There was a crack in his voice as he went on, and I could see the anguish in his eyes. “When I woke up, they were dead. All of them. Not just the family that hid me, every last one of the Alters that your mom had been protecting. The Nocen killed all of them. Because of me. Because they protected me.”
He looked up to me, his eyes wet, yet fierce. “I knew from that moment that we were wrong, that Crossroads was wrong. So I did what I could to help Joselyn. I wanted to quit, I wanted everyone to know I was on her side, that I changed. But… but your mom thought it would be better if I worked as a spy, on the other side. So I did. I played the part enough that my father had no idea. And I tried to do everything I could to undermine him.
“But in the end, it wasn’t enough. He took your… your brother and sister. He took them and I couldn’t do anything about it. So your mom—she… she came in, and… and I did what I could. But when I found out that they were going to remove her, that they were going to destroy the rebellion by erasing her from everyone’s memory and violate people’s minds like that, I… I couldn’t pretend anymore. I told my father what I thought of him. I told him how much I hated him, and I… quit. I quit being his son, I took off, changed my name, changed… everything.

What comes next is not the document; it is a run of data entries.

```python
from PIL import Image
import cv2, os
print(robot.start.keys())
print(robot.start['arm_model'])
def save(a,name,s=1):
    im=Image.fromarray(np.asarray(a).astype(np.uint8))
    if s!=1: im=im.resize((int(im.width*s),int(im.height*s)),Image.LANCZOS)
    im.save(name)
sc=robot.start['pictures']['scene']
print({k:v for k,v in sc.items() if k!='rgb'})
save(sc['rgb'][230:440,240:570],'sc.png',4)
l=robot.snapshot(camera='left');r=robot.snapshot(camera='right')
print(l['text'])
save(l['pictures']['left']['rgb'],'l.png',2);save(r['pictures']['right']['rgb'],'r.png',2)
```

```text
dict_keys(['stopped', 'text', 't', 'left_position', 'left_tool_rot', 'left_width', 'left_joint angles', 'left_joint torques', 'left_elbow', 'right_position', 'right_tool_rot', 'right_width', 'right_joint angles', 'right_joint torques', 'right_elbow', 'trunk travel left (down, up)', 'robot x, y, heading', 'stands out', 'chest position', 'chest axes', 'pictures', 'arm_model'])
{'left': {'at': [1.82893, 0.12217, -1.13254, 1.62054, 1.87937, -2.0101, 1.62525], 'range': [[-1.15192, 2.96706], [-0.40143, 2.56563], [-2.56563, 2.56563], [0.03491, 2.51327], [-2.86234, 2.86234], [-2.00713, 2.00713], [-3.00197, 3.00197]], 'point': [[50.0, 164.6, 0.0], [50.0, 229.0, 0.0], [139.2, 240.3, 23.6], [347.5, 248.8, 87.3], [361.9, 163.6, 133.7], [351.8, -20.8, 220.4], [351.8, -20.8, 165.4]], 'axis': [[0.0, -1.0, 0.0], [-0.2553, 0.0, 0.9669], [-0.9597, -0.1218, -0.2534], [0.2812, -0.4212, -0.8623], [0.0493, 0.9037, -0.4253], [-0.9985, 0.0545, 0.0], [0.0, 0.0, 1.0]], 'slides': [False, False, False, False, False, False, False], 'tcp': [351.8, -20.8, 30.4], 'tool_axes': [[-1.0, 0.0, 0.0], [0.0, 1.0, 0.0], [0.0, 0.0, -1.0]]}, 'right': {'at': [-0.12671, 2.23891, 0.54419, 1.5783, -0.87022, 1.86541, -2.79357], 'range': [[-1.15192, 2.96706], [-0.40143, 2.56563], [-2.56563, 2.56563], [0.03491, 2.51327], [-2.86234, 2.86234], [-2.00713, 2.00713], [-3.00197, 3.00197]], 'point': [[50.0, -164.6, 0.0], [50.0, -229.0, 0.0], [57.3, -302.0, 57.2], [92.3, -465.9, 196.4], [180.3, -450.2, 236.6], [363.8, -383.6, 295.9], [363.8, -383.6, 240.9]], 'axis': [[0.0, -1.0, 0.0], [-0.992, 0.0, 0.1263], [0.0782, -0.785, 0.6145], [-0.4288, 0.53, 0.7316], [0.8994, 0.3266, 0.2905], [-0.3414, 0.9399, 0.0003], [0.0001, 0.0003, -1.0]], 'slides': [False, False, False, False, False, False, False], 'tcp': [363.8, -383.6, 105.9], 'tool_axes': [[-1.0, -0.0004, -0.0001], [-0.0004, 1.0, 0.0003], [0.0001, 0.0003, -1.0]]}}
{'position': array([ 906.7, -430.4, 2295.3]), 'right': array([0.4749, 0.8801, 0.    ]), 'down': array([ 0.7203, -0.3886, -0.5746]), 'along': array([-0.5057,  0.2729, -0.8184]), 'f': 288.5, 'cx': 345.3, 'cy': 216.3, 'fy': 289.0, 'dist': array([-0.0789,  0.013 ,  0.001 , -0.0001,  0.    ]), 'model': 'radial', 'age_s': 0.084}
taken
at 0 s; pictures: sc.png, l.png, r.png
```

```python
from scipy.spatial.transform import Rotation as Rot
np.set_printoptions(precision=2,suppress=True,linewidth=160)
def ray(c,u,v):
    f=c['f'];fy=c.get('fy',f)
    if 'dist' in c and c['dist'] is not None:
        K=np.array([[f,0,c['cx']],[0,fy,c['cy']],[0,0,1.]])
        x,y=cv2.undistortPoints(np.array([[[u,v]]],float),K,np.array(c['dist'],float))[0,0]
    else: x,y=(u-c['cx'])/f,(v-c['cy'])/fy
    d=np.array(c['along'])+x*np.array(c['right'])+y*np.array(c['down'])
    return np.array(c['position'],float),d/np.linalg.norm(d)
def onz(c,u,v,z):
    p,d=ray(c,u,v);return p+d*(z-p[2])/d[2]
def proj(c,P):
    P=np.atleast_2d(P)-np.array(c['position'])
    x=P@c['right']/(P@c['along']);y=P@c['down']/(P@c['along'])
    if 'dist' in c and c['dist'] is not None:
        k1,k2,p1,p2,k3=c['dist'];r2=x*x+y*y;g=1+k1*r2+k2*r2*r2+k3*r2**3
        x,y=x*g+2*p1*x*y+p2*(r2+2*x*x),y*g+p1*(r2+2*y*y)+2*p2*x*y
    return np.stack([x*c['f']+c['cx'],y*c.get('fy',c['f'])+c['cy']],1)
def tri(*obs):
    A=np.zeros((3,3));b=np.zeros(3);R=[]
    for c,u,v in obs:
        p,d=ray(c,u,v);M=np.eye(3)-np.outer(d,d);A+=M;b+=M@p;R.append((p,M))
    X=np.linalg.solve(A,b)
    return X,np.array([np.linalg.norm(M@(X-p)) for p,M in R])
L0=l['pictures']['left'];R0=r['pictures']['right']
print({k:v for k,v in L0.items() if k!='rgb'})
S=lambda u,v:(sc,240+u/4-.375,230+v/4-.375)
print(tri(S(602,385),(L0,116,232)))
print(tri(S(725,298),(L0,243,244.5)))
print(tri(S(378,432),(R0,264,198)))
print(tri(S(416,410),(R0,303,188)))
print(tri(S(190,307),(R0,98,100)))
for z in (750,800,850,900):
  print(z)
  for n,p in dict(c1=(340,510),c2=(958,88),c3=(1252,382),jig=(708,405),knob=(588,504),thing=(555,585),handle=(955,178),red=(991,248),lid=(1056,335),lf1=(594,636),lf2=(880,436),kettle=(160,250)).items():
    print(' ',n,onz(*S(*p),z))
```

“I owe your mom more than I can ever repay her. I couldn’t save her twins, I couldn’t save her from prison, or from being erased from everyone’s memory. I couldn’t do anything. But I can be there for her daughter. Anything you want to say, anything you want to talk about, I can be there for you. Or not. It’s your choice. I’m not going to force you into anything, Flick. If you never want to talk to me again, if you want a different therapist, I can have someone else come in for your sessions. You deserve that kind of choice.”
For a moment, I didn’t say anything. I stood there, arms folded as I stared at the floor. Then I slowly took a step over to the other chair and sat down. “Could you…” Hesitating, I looked up. “Could you tell me a little more about my mother, what she was like? Could you just… talk about my mom some more?”
There was a slight, sad yet happy smile from the man. “Of course,” he answered quietly.
“I’d love to talk about your mother.”